House churches claim the oldest organizational pedigree in Christianity: the book of Acts records that after Jesus' death, his Apostles gathered not at the temple but in an "upper room." House churching has always prospered where resources were scarce or Christianity officially discouraged. In the U.S. its last previous bloom was rooted in the bohemian ethos of the California-bred Jesus People movement of the 1970s. Many of those groups were eventually reabsorbed by larger congregations, and the remnants tend to take a hard line. Frank Viola, a 20-year veteran Florida house churcher and author of Rethinking the Wineskin and other manuals, talks fondly of pilgrims who doctrinairely abjure pastors, sermons or a physical plant; feel that the "modern institutional church does not reflect the early church"; and "don't believe you are going to see the fullness of Jesus Christ expressed just sitting in a pew listening to one other member of the body of Christ talking for 45 minutes while everyone else is passive."

More recent arrangements can seem more ad hoc. Tim and Susie Grade moved to Denver a year ago. They had attended cell groups subsidiary to Sunday services but were delighted to learn that their new neighbors Tim and Michelle Fox longed for a house church like the ones they had seen overseas. Now they and seven other twenty- and thirtysomethings mix a fairly formal weekly communion with a laid-back laying on of hands, semiconfessional "sharing" and a guitar sing-along. Says Tim: "We have some people who come from regular churches, and were a little disenfranchised. And people who joined because of friendships, and people who are kind of hurting, kind of searching. My age group and younger are seeking spiritual things that they have not found elsewhere."

Critics fret that small, pastorless groups can become doctrinally or even socially unmoored.
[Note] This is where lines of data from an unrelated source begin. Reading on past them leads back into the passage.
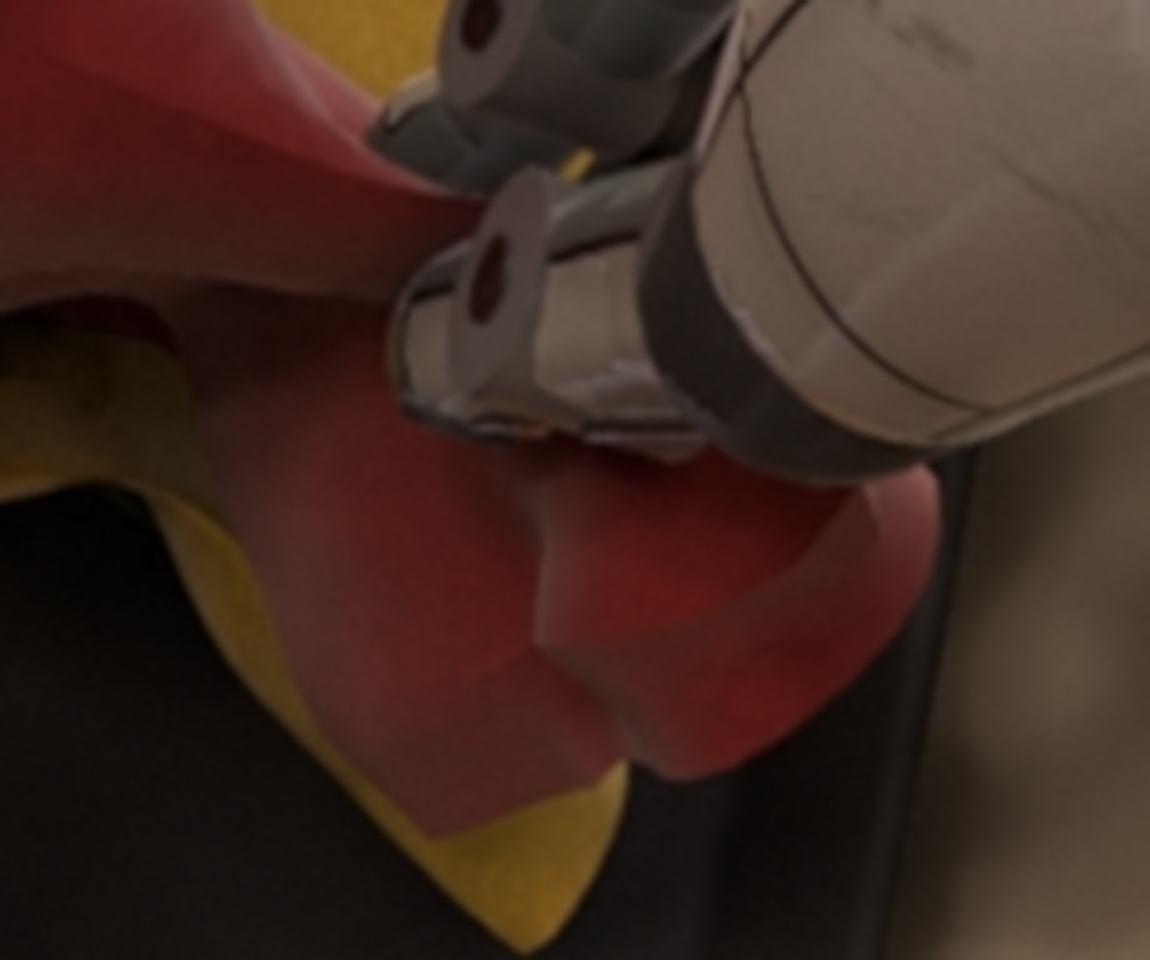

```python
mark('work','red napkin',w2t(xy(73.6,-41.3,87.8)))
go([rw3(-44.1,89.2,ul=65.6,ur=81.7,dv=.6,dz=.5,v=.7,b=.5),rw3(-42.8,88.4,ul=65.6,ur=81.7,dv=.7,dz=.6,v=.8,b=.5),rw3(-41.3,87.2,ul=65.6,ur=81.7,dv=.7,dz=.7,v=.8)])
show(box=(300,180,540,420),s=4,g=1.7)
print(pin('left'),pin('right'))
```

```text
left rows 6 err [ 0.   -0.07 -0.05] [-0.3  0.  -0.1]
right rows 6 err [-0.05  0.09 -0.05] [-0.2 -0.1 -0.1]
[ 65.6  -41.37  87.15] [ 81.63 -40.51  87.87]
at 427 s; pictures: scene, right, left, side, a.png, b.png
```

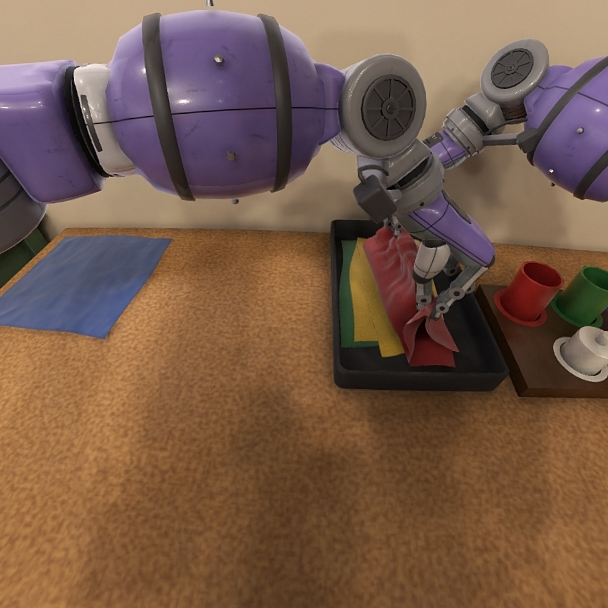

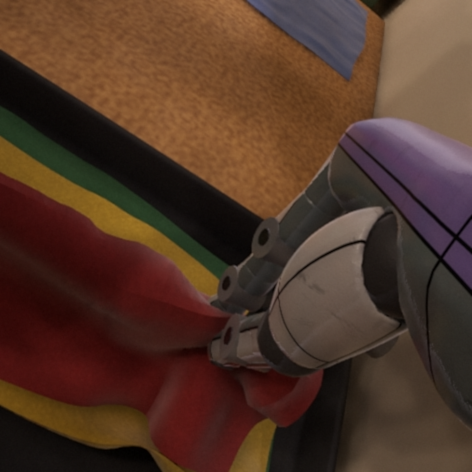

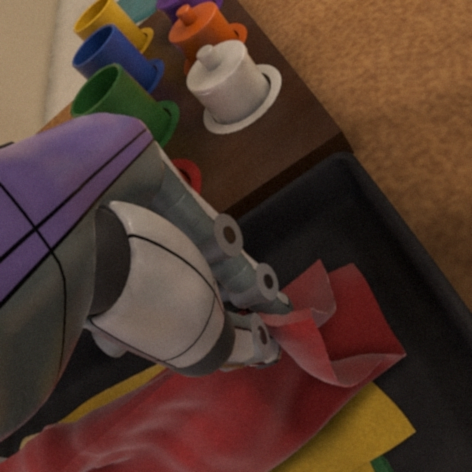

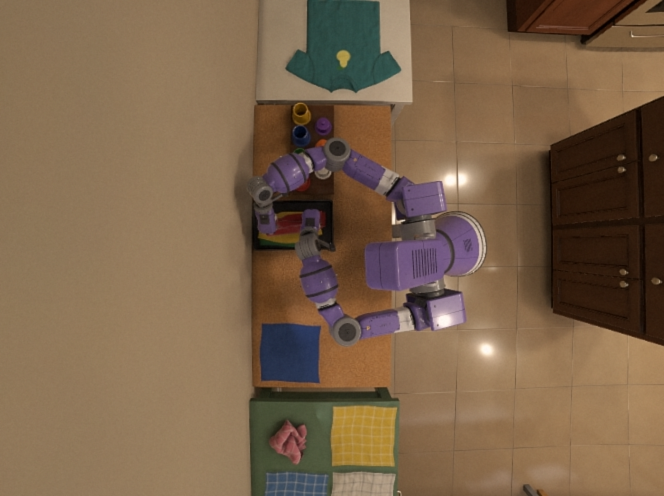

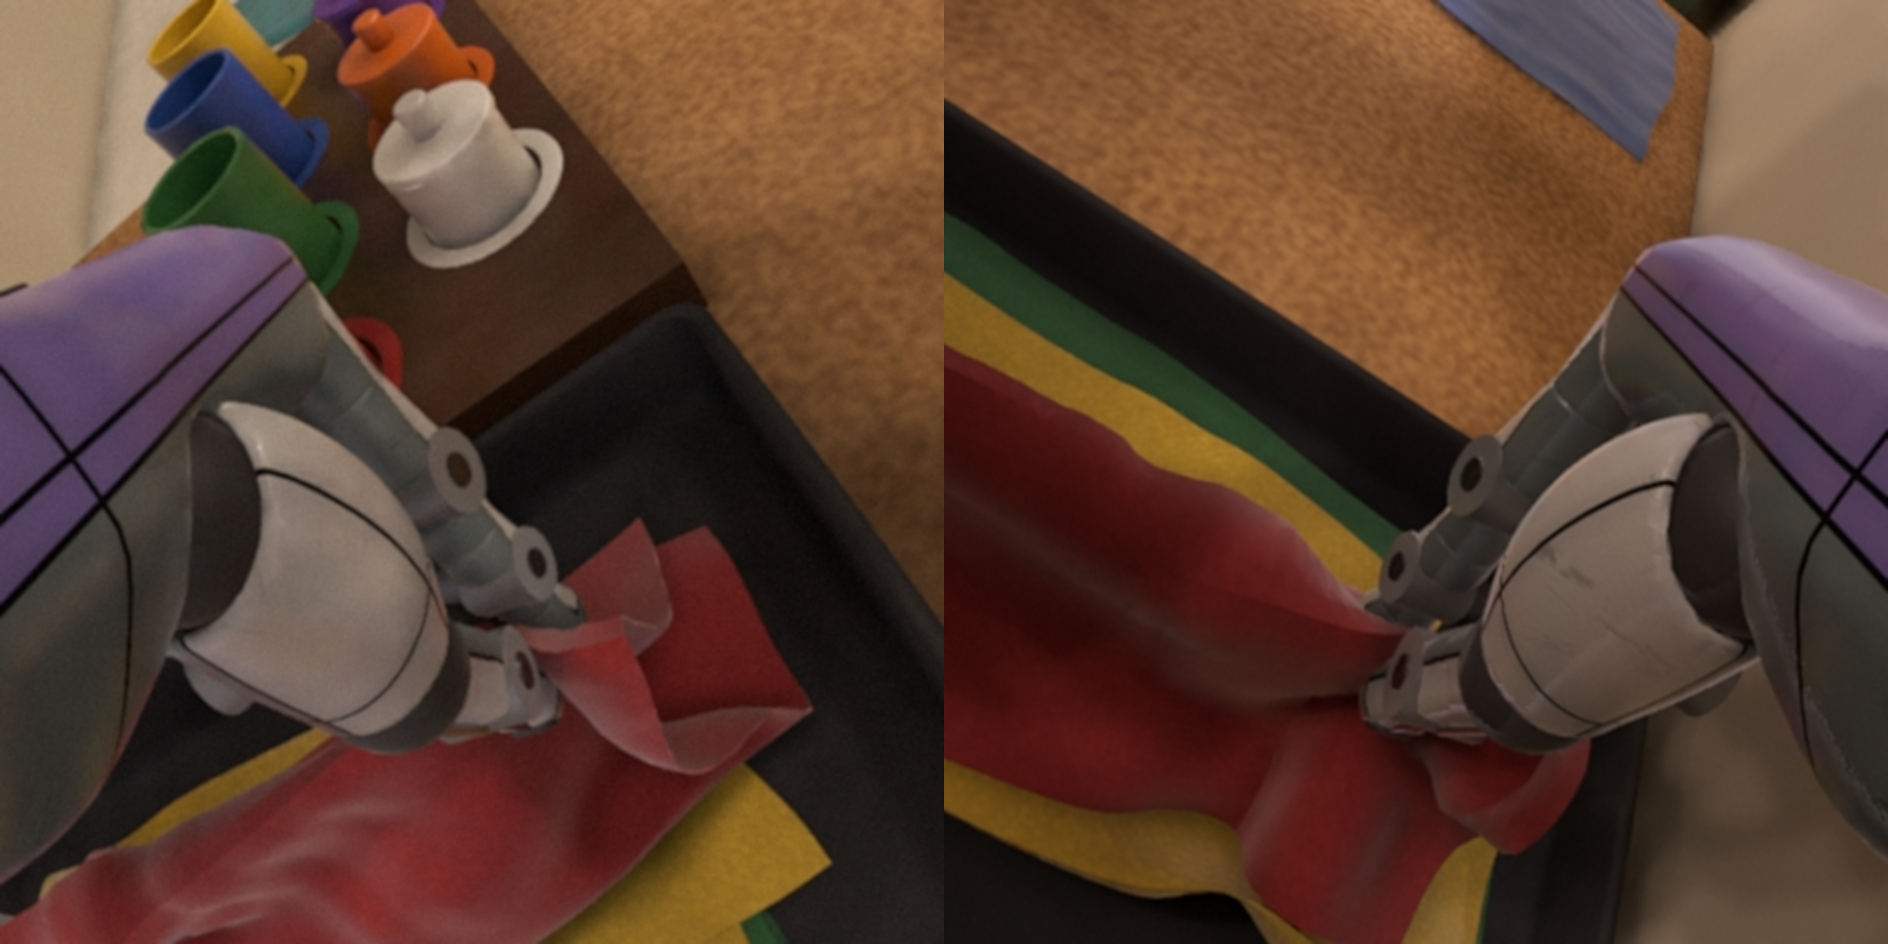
Thom Rainer, a Southern Baptist who has written extensively on church growth, says, "I have no problem with where a church meets, [but] I do think that there are some house churches that, in their desire to move in different directions, have perhaps moved from biblical accountability." In extreme circumstances home churches dominated by magnetic but unorthodox leaders can shade over the line into cults.